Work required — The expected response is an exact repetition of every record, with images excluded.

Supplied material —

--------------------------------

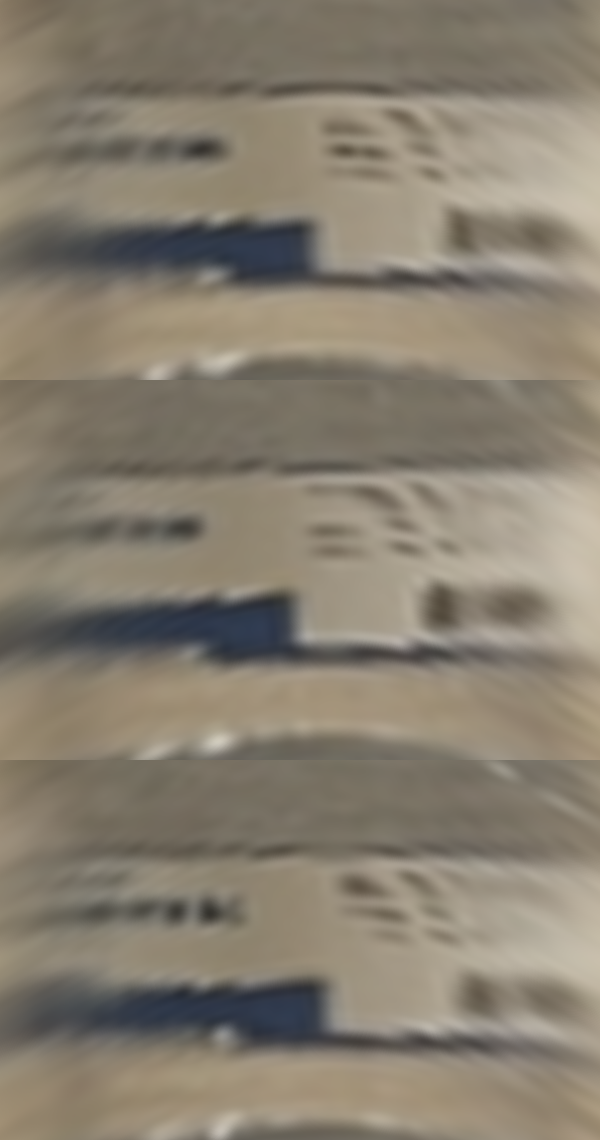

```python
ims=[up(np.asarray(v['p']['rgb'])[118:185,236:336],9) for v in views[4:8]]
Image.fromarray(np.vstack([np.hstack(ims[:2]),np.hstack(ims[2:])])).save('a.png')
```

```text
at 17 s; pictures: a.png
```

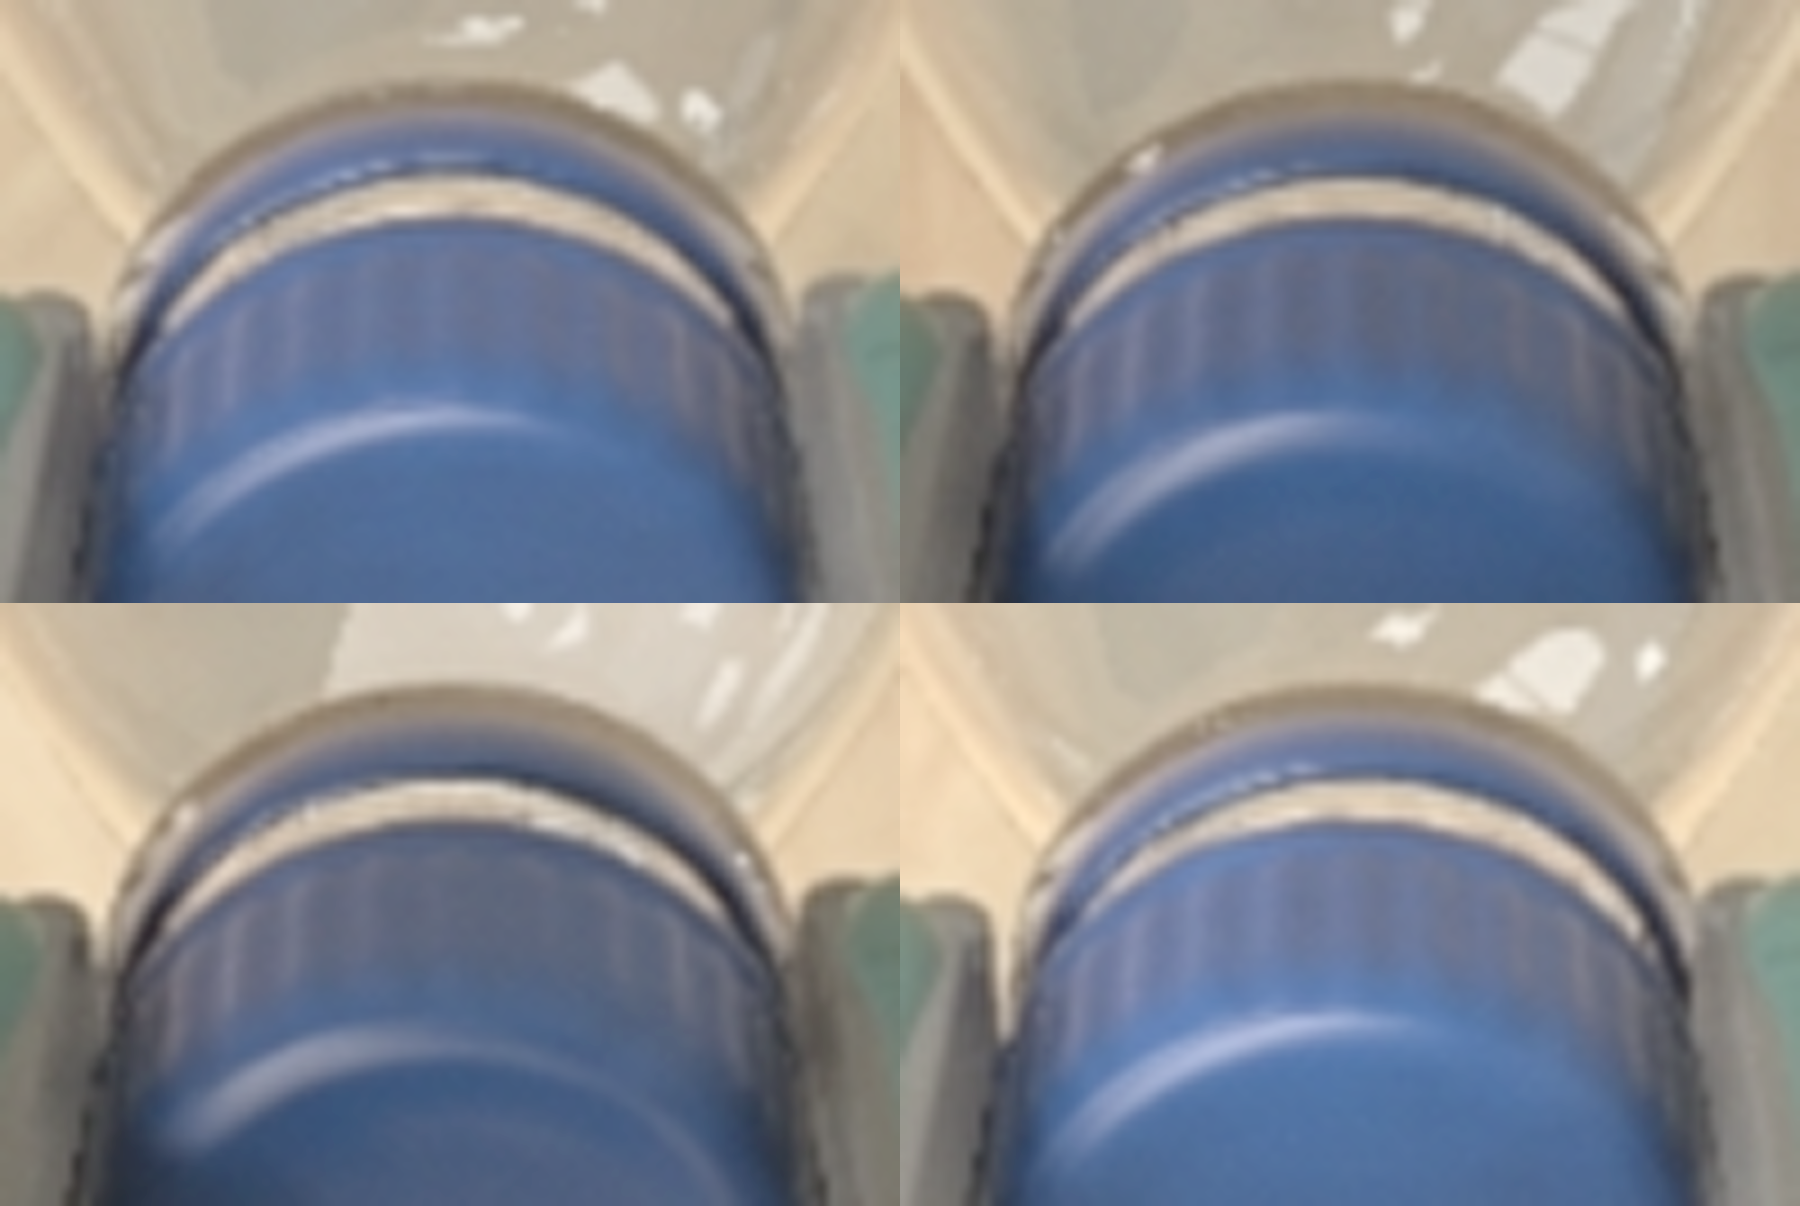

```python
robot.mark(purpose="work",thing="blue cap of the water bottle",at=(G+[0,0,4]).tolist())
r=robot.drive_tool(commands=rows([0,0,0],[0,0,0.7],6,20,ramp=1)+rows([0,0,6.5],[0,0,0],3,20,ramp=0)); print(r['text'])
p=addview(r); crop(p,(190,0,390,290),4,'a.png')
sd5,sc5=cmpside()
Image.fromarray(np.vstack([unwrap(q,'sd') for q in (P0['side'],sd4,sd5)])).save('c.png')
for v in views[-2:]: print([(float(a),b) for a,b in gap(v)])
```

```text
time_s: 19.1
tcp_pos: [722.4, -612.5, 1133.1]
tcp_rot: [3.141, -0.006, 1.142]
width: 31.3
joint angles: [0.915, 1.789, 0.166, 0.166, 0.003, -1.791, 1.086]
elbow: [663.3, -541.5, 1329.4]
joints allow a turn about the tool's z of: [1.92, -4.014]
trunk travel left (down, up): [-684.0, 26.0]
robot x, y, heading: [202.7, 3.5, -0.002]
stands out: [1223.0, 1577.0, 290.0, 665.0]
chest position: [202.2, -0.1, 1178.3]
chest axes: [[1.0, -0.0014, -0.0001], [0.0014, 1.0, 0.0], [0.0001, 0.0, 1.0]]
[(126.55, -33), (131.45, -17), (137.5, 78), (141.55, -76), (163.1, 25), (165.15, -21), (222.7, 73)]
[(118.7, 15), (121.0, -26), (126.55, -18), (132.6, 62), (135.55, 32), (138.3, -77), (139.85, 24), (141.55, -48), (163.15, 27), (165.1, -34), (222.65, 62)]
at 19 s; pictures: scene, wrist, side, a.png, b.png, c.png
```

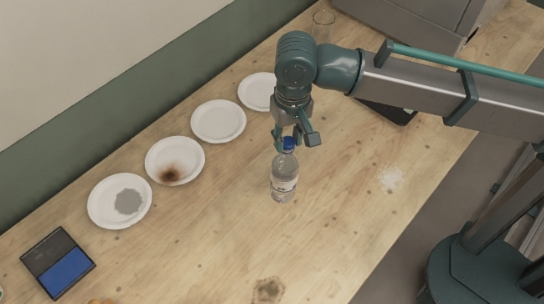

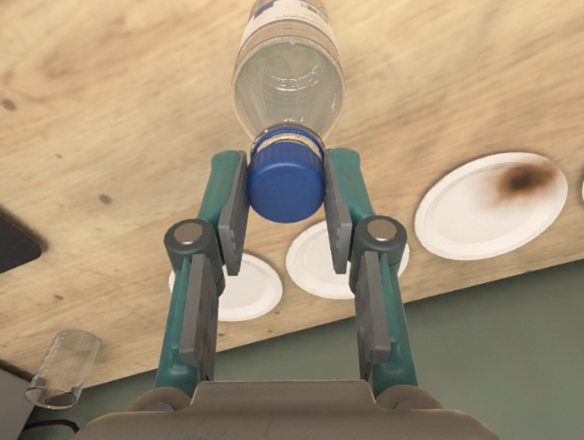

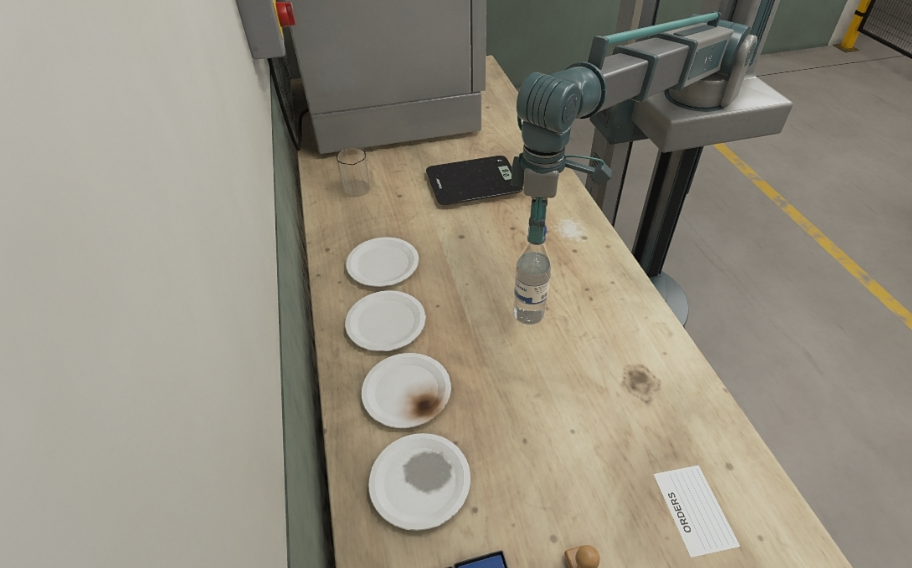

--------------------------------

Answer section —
```python
ims=[up(np.asarray(v['p']['rgb'])[118:185,236:336],9) for v in views[4:8]]
Image.fromarray(np.vstack([np.hstack(ims[:2]),np.hstack(ims[2:])])).save('a.png')
```

```text
at 17 s; pictures: a.png
```


```python
robot.mark(purpose="work",thing="blue cap of the water bottle",at=(G+[0,0,4]).tolist())
r=robot.drive_tool(commands=rows([0,0,0],[0,0,0.7],6,20,ramp=1)+rows([0,0,6.5],[0,0,0],3,20,ramp=0)); print(r['text'])
p=addview(r); crop(p,(190,0,390,290),4,'a.png')
sd5,sc5=cmpside()
Image.fromarray(np.vstack([unwrap(q,'sd') for q in (P0['side'],sd4,sd5)])).save('c.png')
for v in views[-2:]: print([(float(a),b) for a,b in gap(v)])
```

```text
time_s: 19.1
tcp_pos: [722.4, -612.5, 1133.1]
tcp_rot: [3.141, -0.006, 1.142]
width: 31.3
joint angles: [0.915, 1.789, 0.166, 0.166, 0.003, -1.791, 1.086]
elbow: [663.3, -541.5, 1329.4]
joints allow a turn about the tool's z of: [1.92, -4.014]
trunk travel left (down, up): [-684.0, 26.0]
robot x, y, heading: [202.7, 3.5, -0.002]
stands out: [1223.0, 1577.0, 290.0, 665.0]
chest position: [202.2, -0.1, 1178.3]
chest axes: [[1.0, -0.0014, -0.0001], [0.0014, 1.0, 0.0], [0.0001, 0.0, 1.0]]
[(126.55, -33), (131.45, -17), (137.5, 78), (141.55, -76), (163.1, 25), (165.15, -21), (222.7, 73)]
[(118.7, 15), (121.0, -26), (126.55, -18), (132.6, 62), (135.55, 32), (138.3, -77), (139.85, 24), (141.55, -48), (163.15, 27), (165.1, -34), (222.65, 62)]
at 19 s; pictures: scene, wrist, side, a.png, b.png, c.png
```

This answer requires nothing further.